Ye, the woman who missed her flight to Vienna, asked for a refund.

Ryanair agreed to pay for her ticket from Ireland to Austria but refused to pay any extra compensation.

“While we sympathize with your view, we regret that our position as set out in our previous correspondence remains unaltered,” said an email from its customer support on 24 July.

Both Wang and Ye say it’s difficult enough for non-EEA immigrants to get a Schengen visa, and adding the headache and cost of applying for a UK transit visa to all that feels unfair.

“It’s not cheap,” Wang said.

Some European embassies in the city outsource Schengen visa services to companies like VFS Global and others, who ask for premium rates in exchange for faster appointments and home collection services.
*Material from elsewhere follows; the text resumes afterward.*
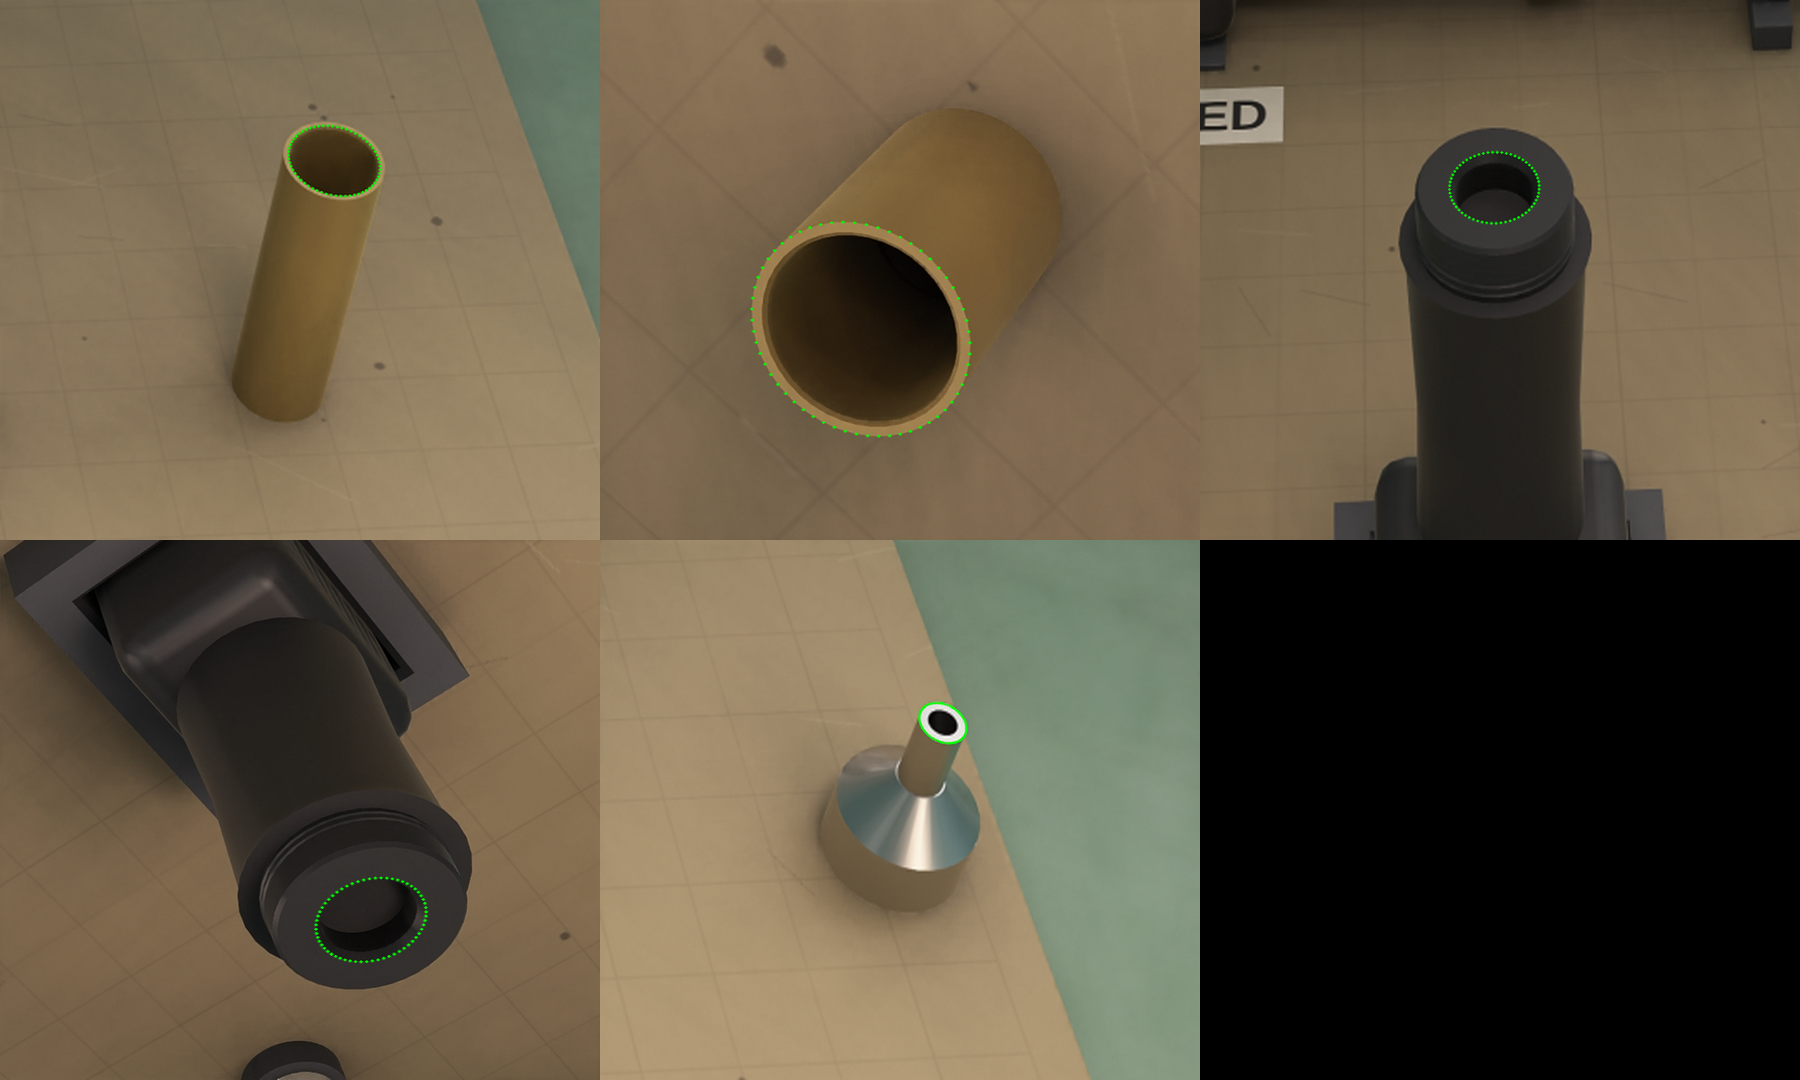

This outsourcing makes Schengen visas less accessible to lower-income immigrants. Even when there’s no outsourcing, a shortage of appointments can mean paying third parties to buy free slots.

Wang says a friend had to pay €400 for a premium service to the company that oversees visas for the Spanish embassy in Dublin recently.

“Imagine, on top of that, you have to apply for a transit visa,” she says. A transit visa for the UK can be an extra €100 or so.

Immigrants who have Irish citizenship don’t, of course, have to deal with this.

But, because they’re not allowed by China to hold dual citizenship, a Chinese person would have to give up their Chinese citizenship to get an Irish passport.

Wang says she’s still torn about it. “It’s a big decision,” she said.

It’s not just people from China who are navigating such demands from airline staff in recent times.

Blocked

Last summer, Ryanair asked South African citizens to take a quiz to prove their roots and so, the logic ran, to prove the authenticity of their passports. But the test came in Afrikaans only, which not all South Africans speak.

In April, Bolivian citizens travelling to study in Ireland reported undue scrutiny from Lufthansa and KLM staff, who questioned them about their plans for accommodation and barred them from boarding their flights, even though they don’t need a visa to travel to Ireland.

In both cases, airlines mentioned fears of fines from immigration authorities if the passengers allowed boarding are refused leave to land at their destinations.

The Council of Europe warned more than a decade ago that the threat of carrier liability and sanctions could transfer border-control duties to airline staff who aren’t trained in the job.

The biggest concern, it had said, is when airline staff stop asylum seekers from reaching safety. “Not everyone who fears torture or repression has the proper documents to travel, especially if he or she fears persecution from national authorities,” it had said.

Wang says she’s unsure why Ryanair is asking to see transit visas from Chinese residents trying to vacation in Europe.

But the ordeal takes a toll, she says. “If you want to stand up against them, it’s a lot of effort. You spend your emotions to do that.”

UPDATE: This article was updated at 9am on 26 July to include a statement sent by Ryanair.